Lee Kantor: [00:21:06] Yeah, I mean, it’s it’s a true melting pot, and I’ve been fortunate to do some of the radio for ATC and Georgia State University’s Entrepreneurship Institute and to see those the startups that come out of each one of those are totally different, even though there are just a few blocks apart, you know, from there just down the road from each other. But it’s a different group of people, a different kind of mission and different kind of activities that interest them and they’re good at. And it’s just fascinating to see them both have a place to grow and learn, and people are investing in them and helping them get to new levels. And I think that that is, you know, that raises all boats, that kind of effort and that type of collaboration. I think that’s what we need here in Atlanta. More of and that’s what the country needs as a whole.

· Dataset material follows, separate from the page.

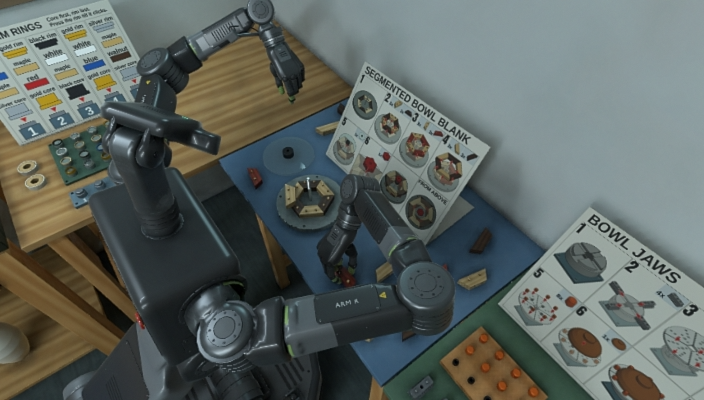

Kelly Gay: [00:21:54] Mm hmm. I completely agree and you said an important thing, but the populations are different and the support and raising up is probably a little different. But the strength is in all of us. No one of us, the strength is and the strength is in the diversity. And I mean that broadly, not just underrepresented communities. And that’s an important point that you just make.
Lee Kantor: [00:22:21] Well, thank you so much for all that you do, and congratulations on the John M. Leo Award. We really appreciate you and your work here in the city and beyond. And if there’s anything we could be doing for you, please let us know. We think your work is important.
Kelly Gay: [00:22:38] Well, thank you. Thank you so much, Liane. Thanks for the time.